I love the color blue in all its varieties. Blueberries and black beans can make nice blue inks and dyes but are fugitive and the color fades when in the light for a long period of time. I have read about the indigo plant and I plan to try making ink from the dry pigment.
Since I adore the aqua color of patinas I found a recipe and decided to try making copper oxide ink. The recipe seemed fairly easy: take some copper scraps put them in a jar with white vinegar and salt, leave it standing without a lid and soon you will see color brewing. Stir the mixture every few days, test the color until you get what you want. Easy peasy right?
Not quite as easy as I had hoped. It took many failed batches and 2 months to figure it out.
The first batch sat for 3 weeks, I kept adding vinegar but nothing happened. I thought the pennies I used weren’t 100% copper so I went and picked up a few small copper pieces at the hardware store. Still nothing. Then I tried switching the salt, again, nothing.

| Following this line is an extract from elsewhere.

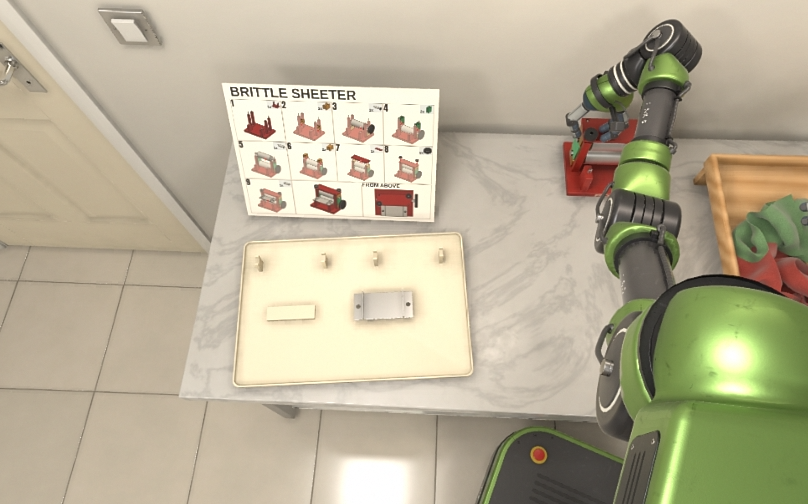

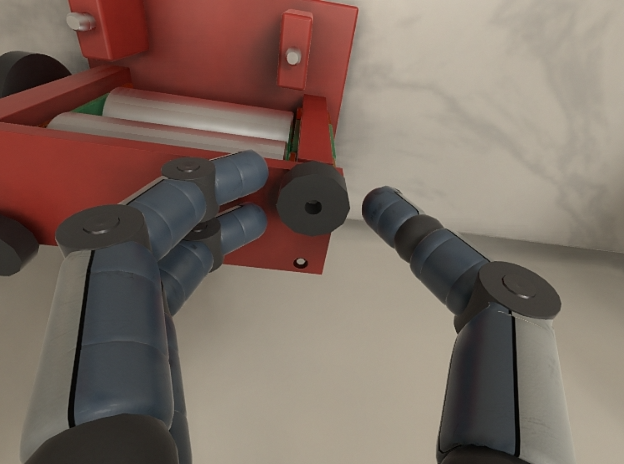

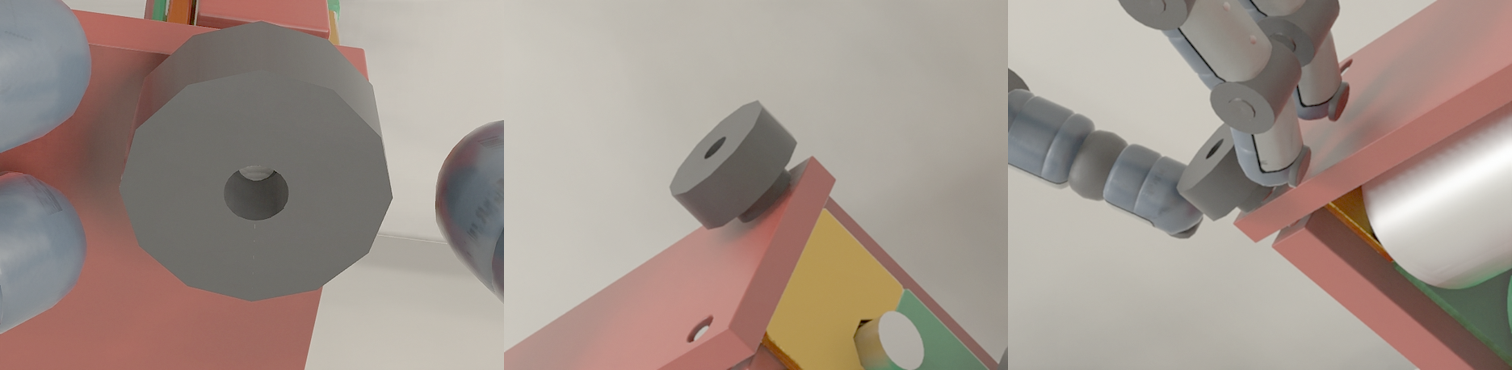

Then I thought the vinegar might be old and wasn’t strong enough, so I switched that. Nothing.
Then it dawned on me; I had to use “iodized” salt! I live with a chef and although we have many types of salt i.e. Himalayan pink, kosher salt, sea salt, black salt even maldin salt! You won’t find regular old Morton’s iodized salt in our cupboard.
I made up a new batch and used the iodized salt. It finally worked and it is a wonderful thing to watch. The colors are astounding and get more beautiful everyday. I plan to keep a jar brewing all the time.
7 thoughts on “Copper Oxide Ink”
Thank you for the iodized tip! I had thought it was best not to use this, since my recipe didn’t say either way. But I see now that’s where I went wrong! Thanks for sharing :-).
You are welcome. Glad I could help.
Having recently purchased (and the proud owner of) one of your custom ink prints…I love reading about your process of making the ink.
Having just recently purchased one of your beautiful handmade pigment/ink pieces…and absolutely loving it by the way…I loved reading about your process of making the ink.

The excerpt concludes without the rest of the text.